The wine merchant shrugged resignedly. ‘I didn’t even contemplate that last night when I stood before his house. But, in any event, I got no answer there. I banged on his door endlessly and waited for a long time, but there was no response, no light behind the shutters. So I went away, despondent.’
The coroner waited expectantly until Picot continued. ‘I left Martin’s Lane, walked towards the cathedral and entered the Close. The moon was out and there was more light from those flares outside the farrier’s.’
John interrupted, ‘You were going home, across the West Front of the cathedral, then through the lanes to Southgate Street?’
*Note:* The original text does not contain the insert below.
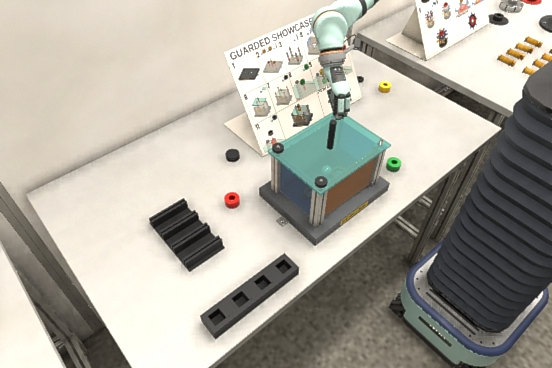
‘Yes, but as I crossed the Close, I saw two men in the distance, in front of the canons’ houses. By then, I had turned down the path in front of the great doors of the cathedral and they were going back towards Martin’s Lane.’
He paused, then launched himself into the most difficult part of his story. ‘They didn’t see me, I’m sure. I always worry about footpads at night, so I stood still behind a great pile of earth from a newly opened grave until they passed, looking over my shoulder at them.’
‘And who were they?’
‘Undoubtedly one of the men was Reginald de Courcy – and the other the younger Ferrars, the one they call Hugh.’
There was a pregnant silence in the chamber.
‘You are sure of this, Eric?’
The dark head nodded emphatically.
‘As I said, there was a clear moon – and as they passed near your house, the yellow light from the farrier’s torches fell upon them. I have no doubt who they were.’ He rubbed a hand over his face in agitation. ‘As to why they were there, I have no comment. They may well have had legitimate business, but the fact is that they were hurrying at night from the place where the injured man was found next morning.’